Step 1 - Resolve target spec and scope

  1. Identify the target spec/change:
    • Prefer explicit user-provided context.
    • If user text contains a ticket id pattern like [A-Z]+-[0-9]+, use it as primary context (example: show me SCRUM-10).
    • Otherwise, infer the spec currently being worked on.
  2. Determine modality:
    • frontend when the spec includes UI behavior.
    • backend-only when it only defines API behavior.
    • mixed when both exist.
  3. List concrete scenarios to demo from the spec acceptance criteria.

Step 1.1 - Anti-report guardrail

Before continuing, enforce this rule:

  • Never finish after only analyzing requirements.
  • Never return only a quick report when the user asked to "show" or "demo".
  • If execution is blocked, explicitly report the blocker and ask for exactly what is needed to continue the live demo.

Step 2 - Frontend demonstration path

Run this path when modality is frontend or mixed.

  1. Start required local services if needed.
  2. Use browser automation to open the app and navigate to the target feature.
  3. Demonstrate feature behavior from the spec, one interaction at a time.
    • Example sequence for list/table features:
      • Open listing page
      • Verify table data appears
      • Use search box
      • Apply filters
      • Change sorting
      • Open details view
  4. After each meaningful action:
    • Verify visible result matches spec expectations.
  5. Stop on a stable end state and let the user continue manual exploration or close the window.
  6. Keep the browser open unless the user asks to close it.

Step 3 - Backend API demonstration path

Run this path when modality is backend-only or mixed.

  1. Identify the endpoint(s) and sample payload(s) defined by the spec.
  2. Execute curl command(s) that show real response behavior.
  3. If any call changes data state (CREATE/UPDATE/DELETE):
    • Execute the paired restore/reset curl command (or equivalent restore action) immediately after demonstrating the behavior.
  4. Confirm restored state so repeated demos remain deterministic.
  5. Include command and key response evidence in chat (concise).

Browser MCP requirements

Before calling any MCP browser tool:

  1. Read the MCP tool descriptor JSON first.
  2. Follow the server instructions for lock/unlock and snapshot-refresh workflow.
  3. Avoid repeated blind retries; if blocked, report blocker and best next action.

API demo requirements

  • Use explicit curl commands (not pseudocode) whenever environment data is available.
  • Mask sensitive values in chat output.
  • Keep commands idempotent when possible.
  • Include restore commands for any state-changing operation.

Completion contract

Always send a final chat message containing:

  1. Target spec/change demonstrated.
  2. What was executed:
    • Frontend flows shown.
    • Backend curl commands executed.
  3. Verification result per demonstrated scenario (pass/fail with short note).
  4. Data restore status (if applicable).
  5. Final handoff:
    • "Demo complete.

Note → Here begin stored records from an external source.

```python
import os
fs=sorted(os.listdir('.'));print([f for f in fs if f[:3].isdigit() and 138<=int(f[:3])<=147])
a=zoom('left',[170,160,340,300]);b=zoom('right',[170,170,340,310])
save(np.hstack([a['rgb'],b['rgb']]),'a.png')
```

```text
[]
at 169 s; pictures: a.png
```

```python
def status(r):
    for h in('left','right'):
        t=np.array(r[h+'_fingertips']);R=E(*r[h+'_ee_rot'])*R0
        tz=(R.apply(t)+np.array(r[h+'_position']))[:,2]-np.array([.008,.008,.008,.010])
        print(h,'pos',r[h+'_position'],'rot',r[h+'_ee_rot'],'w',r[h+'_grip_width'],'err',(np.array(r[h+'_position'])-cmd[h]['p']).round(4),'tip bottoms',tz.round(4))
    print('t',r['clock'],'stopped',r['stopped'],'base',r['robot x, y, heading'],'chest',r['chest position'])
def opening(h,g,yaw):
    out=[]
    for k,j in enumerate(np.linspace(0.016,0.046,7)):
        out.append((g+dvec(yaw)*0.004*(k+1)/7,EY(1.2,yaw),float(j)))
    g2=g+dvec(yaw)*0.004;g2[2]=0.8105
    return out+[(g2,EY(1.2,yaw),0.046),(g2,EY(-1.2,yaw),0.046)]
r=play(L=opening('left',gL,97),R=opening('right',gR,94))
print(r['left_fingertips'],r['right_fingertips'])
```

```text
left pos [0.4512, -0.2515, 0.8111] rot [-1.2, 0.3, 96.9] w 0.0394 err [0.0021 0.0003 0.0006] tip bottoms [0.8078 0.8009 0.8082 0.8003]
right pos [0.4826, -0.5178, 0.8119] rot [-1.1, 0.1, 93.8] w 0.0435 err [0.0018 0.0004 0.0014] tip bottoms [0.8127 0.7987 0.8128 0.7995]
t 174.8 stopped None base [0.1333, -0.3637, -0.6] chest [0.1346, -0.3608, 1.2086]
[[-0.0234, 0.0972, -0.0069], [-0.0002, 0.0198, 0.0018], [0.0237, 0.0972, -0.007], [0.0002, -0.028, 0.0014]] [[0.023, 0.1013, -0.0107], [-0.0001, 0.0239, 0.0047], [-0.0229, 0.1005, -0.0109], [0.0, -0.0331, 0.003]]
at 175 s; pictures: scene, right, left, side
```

You can continue checking in the open browser window or ask me to close it."

Output format

Use this concise structure in the final chat response:

Spec demo completed for: <spec/change>

Frontend walkthrough:
- <step/result>

Backend API walkthrough:
- <curl + key response note>

Data restore:
- <restored / not needed / failed + reason>

Next:
- You can continue in the open browser window, or ask me to close it.